Gayatri Rajapadni Sosok Perempuan Penting Dibalik Kejayaan Majapahit

  • 20 Mei 2024 15:44 WIB
  •  Surakarta

KBRN, Surakarta: Dialog Jagongan Pro 4 RRI Surakarta, Jumat 17 Mei 2024 kembali mengulik tentang kerajaan Majapahit yang didirikan oleh Raden Wijaya dan mengalami kejayaan pada pemerintahan Tribuana Tunggadewi dan raja Hayam Wuruk, dengan Maha Patih Gajahmada. Acara siaran tersebut menghadirkan narasumber Dr. Trisna Kumala Setya Dewi, MS, Dosen Fakultas Ilmu Budaya (FIB) Universitas Sebelas Maret (UNS) Surakarta, dengan tema Perempuan Perempuan Perkasa Nusantara, Menguak Sosok Gayatri Rajapadni.

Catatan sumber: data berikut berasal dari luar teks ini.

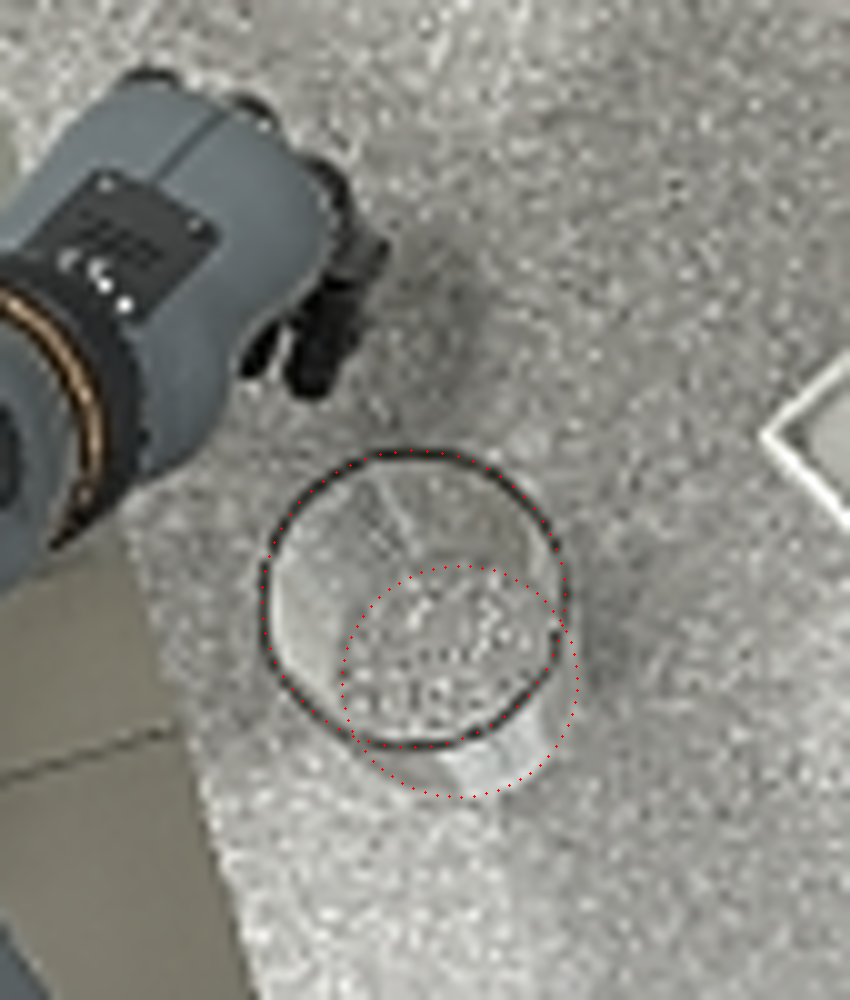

Mengawali bahasannya Trisna Kumala menyampaikan, perseteruan antara Kertanegara dengan Jayakatwang mengakibatkan runtuhnya Singasari yang didirikan oleh Ken Arok, dan menjadi awal berdirinya kerajaan baru yang disebut Majapahit oleh menantu Kertanegara bernama Raden Wijaya.

Strategi terkenal yang dilakukan oleh Raden Wijaya bersama pasukannya, dimana dia menggunakan tangan pasukan Tartar untuk memukul pasukan Jayakatwang, dan kemudian ganti pasukan Tartar dipukul mundur oleh pasukan Raden Wijaya, menjadi awal berdirinya Majapahit.

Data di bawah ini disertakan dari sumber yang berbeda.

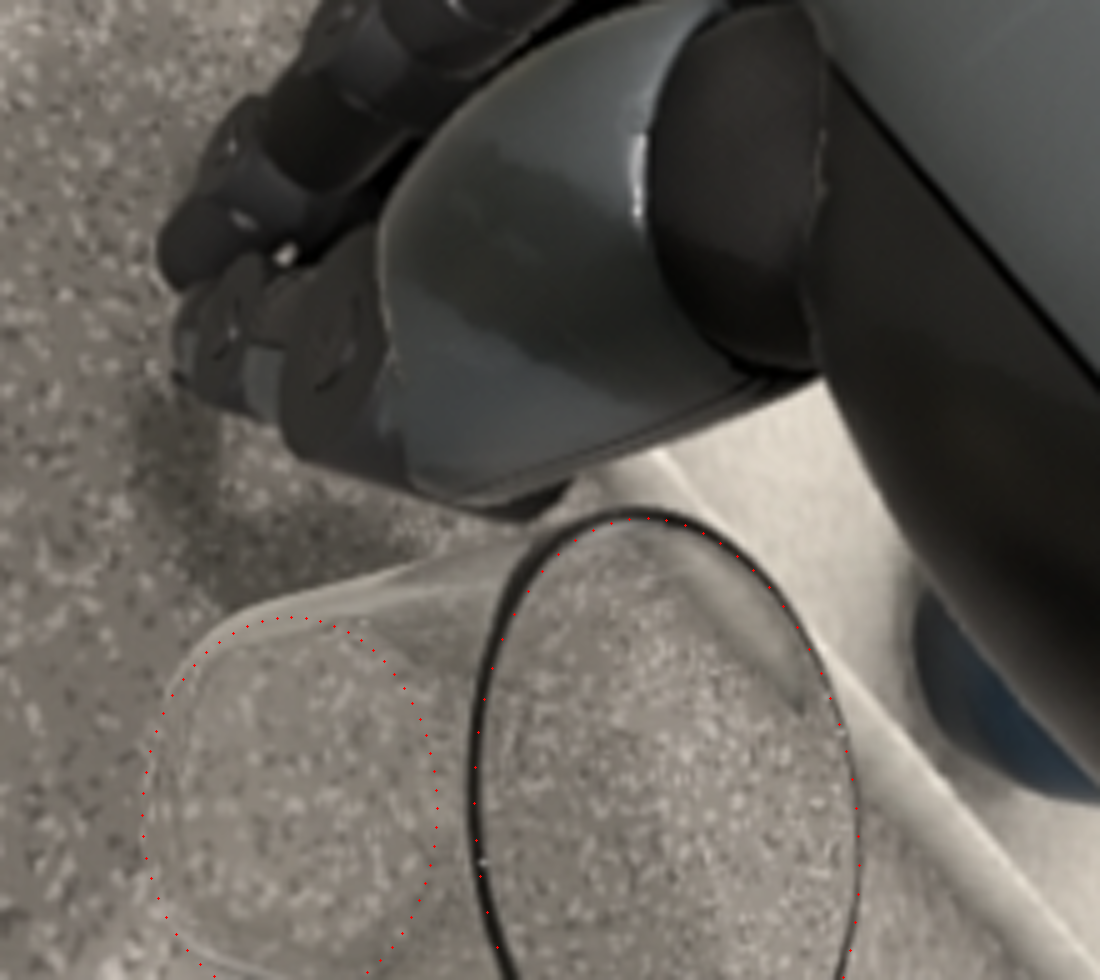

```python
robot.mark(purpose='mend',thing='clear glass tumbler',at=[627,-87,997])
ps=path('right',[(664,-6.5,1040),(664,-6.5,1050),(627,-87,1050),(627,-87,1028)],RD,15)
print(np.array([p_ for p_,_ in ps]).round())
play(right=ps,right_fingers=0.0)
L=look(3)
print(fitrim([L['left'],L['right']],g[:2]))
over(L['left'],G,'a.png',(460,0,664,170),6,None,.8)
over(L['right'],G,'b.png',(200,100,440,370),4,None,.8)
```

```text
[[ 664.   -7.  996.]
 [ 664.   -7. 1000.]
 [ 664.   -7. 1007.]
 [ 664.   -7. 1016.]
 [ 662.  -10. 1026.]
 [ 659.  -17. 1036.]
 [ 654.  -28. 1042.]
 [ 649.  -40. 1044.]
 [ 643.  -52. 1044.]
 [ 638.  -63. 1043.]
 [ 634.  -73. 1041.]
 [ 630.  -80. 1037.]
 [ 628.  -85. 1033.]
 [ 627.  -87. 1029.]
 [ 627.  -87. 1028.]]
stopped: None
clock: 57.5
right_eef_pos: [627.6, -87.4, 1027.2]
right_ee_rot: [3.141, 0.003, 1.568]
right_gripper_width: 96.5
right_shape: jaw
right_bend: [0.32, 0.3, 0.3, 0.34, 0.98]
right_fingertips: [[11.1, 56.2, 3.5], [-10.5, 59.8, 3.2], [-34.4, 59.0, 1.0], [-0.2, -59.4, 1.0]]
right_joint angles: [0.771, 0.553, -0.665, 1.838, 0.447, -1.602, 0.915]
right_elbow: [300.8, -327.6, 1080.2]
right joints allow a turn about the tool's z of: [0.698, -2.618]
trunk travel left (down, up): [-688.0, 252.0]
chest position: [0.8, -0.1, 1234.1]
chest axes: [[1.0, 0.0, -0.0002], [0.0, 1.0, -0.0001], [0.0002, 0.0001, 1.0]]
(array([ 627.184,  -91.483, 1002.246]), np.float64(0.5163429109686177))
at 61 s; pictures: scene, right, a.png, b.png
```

Empat orang putri Kertanegara menjadi istri Raden Wijaya, mereka adalah Tribuaneswari, Mahadewi, Rajendra Dewi, dan Gayatri Rajapadni. Keempat Putri tersebut menjalani pengungsian pasca penyerbuan Jayakatwang dari gelang-gelang atas Singasari yang menyebabkan gugurnya Kertanegara.

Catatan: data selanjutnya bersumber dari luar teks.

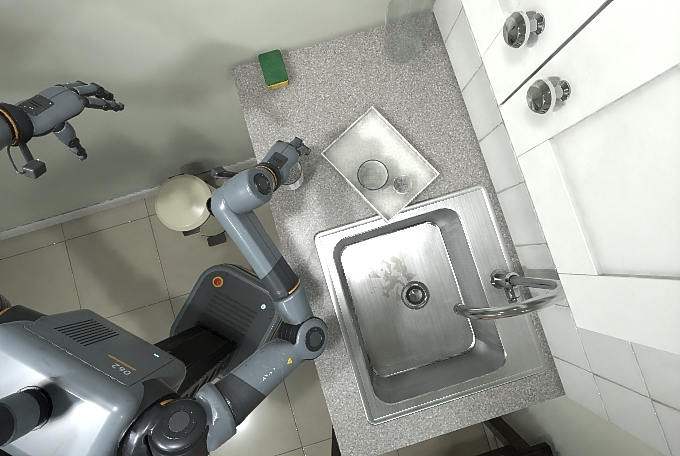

Cerita unik yang dialami oleh Gayatri adalah melakukan penyamaran menjadi laki-laki demi menyelamatkan diri atas ancaman pasukan lawan.

Trisna Kumala menyampaikan bahwa cara penyamaran tersebut dimungkinkan karena Gayatri terinspirasi oleh cerita Panji yang sering dia baca di mana dalam cerita Panji tersebut Galuh Candra Kirana juga pernah menyamar sebagai laki-laki.

"Gayatri Rajapadni adalah Putri bungsu dari Prabu Kertanegara paling muda yang memiliki minat terhadap dunia Agama, ilmu pemerintahan sekaligus ilmu sastra yang menjadikannya berkemampuan Istimewa," ungkapnya.

Dijelaskan, dengan kemampuan istimewa tersebut, Sosok Gayatri menjadi tokoh penting dibalik Raden Wijaya raja Majapahit pertama sekaligus pendiri Majapahit, karena sebagai permaisuri dia juga dipercaya sebagai Penasehat raja. Dari rahim Gayatri lahir Tribhuana Tunggadewi penguasa Majapahit ketiga bertahta setelah Prabu Jayanegara.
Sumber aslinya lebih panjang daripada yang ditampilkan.